Грань веков | страница 78
Разумеется, были десятки примеров, когда ссылки на новый закон не находили отклика ни у местной власти, ни у высшей. Историк приводит документы, свидетельствующие, что, и с точки зрения самого царя, позволительно облагать крестьян поборами сверх трехдневной барщины, лишь бы «крестьяне не приводились в разорение».
Однако от того, что происходило, вернемся снова к представлениям народа. Мужики (раньше всего в столичных, но затем и в более далеких краях) быстро почувствовали какую-то перемену в верхах. Облегчающие указы, особенно манифест от 5 апреля, возбуждали умы: пугачевщина еще не забыта, вера в царя-избавителя постоянна. Нарушения закона о «трех днях» и прочие крепостные тяготы рассматриваются как неподчинение дворян царской воле.

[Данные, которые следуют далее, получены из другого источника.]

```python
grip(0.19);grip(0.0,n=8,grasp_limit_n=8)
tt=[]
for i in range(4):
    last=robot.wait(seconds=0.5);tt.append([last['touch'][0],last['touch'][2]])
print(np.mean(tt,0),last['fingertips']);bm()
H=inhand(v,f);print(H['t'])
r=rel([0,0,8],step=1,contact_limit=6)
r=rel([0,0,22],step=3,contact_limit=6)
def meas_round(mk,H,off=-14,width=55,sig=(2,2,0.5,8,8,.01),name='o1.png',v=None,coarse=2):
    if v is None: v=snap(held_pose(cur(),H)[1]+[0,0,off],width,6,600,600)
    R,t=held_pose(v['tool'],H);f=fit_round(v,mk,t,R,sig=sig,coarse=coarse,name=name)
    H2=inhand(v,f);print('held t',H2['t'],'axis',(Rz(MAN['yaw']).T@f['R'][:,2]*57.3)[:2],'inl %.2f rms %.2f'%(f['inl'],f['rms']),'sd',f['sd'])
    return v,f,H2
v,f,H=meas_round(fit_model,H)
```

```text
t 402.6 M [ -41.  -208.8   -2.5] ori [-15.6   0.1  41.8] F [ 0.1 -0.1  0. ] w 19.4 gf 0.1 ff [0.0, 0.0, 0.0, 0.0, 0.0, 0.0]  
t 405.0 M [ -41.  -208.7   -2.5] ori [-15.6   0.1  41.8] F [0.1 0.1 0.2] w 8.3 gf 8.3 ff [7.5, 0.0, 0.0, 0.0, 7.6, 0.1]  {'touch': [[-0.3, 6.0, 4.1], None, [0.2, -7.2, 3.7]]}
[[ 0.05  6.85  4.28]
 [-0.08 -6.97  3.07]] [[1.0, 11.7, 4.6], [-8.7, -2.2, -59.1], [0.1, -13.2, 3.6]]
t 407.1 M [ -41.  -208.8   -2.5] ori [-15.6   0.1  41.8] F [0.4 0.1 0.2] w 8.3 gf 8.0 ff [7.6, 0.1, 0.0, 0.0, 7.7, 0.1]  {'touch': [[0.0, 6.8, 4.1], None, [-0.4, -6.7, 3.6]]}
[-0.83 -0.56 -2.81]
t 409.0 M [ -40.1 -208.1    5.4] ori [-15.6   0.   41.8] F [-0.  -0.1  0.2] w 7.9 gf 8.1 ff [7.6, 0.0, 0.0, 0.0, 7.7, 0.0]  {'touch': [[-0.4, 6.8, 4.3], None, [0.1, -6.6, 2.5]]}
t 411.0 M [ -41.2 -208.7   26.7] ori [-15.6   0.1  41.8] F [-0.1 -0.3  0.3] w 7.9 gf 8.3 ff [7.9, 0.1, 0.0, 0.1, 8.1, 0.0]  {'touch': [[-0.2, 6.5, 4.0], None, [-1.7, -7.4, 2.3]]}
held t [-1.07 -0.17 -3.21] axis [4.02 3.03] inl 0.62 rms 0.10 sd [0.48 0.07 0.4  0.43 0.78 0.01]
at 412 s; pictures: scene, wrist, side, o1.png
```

Летом 1797 г. владимирский дворцовый крестьянин Василий Иванов в разговоре о господах произнес слова, попавшие вместе с доносом в Тайную экспедицию: «Вот сперва государь наш потявкал, потявкал да и отстал, видно, что его господа преодолели».
Прибавим ко всему этому замеченные, конечно, крестьянами испуг, растерянность многих помещиков, опалу и ссылку сотен дворян, и мы можем еще полнее представить тогдашний крестьянский взгляд на вещи.
Покидая деревни и мысленно переносясь во дворцы, мы также найдем нечто более сложное, нежели трактуется, например, в одной из последних работ на эту тему. «В целом павловское законодательство по крестьянскому вопросу, – пишет Л. II. Важова, – было направлено на то, чтобы, сохраняя и укрепляя крепостное право, уменьшить поводы для крестьянских волнений. ( … ) В крестьянском вопросе Павел был продолжателем крепостнической политики Екатерины II. За 1795 – 1798 гг. произошло 184 волнения крестьян».
Действительно, волнения крепостных, особенно в Орловской губернии, были сильны, и в них участвовали тысячи крестьян. И тем не менее в приведенных строках явно смешивается объективное и субъективное; то, что для нас очевидно как безусловное крепостничество, не всегда представлялось таковым же Павлу I. Разумеется, мы прежде всего размышляем над тем, «что из этого вышло», и тут спора нет: крепостное право оставалось… Но ведь нас интересуют и те идеологические формы, в которых сознание исторического деятеля отражает реальную действительность. Смешно называть Павла «народным царем», но мало что дает и формула «продолжатель крепостнической политики Екатерины II». Если мы соединим «крестьянские» указы Павла с «дворянскими», то получим картину достаточно сложную (вспомним фразу прусского посла: «Недовольны вес, кроме городской черни и крестьян»).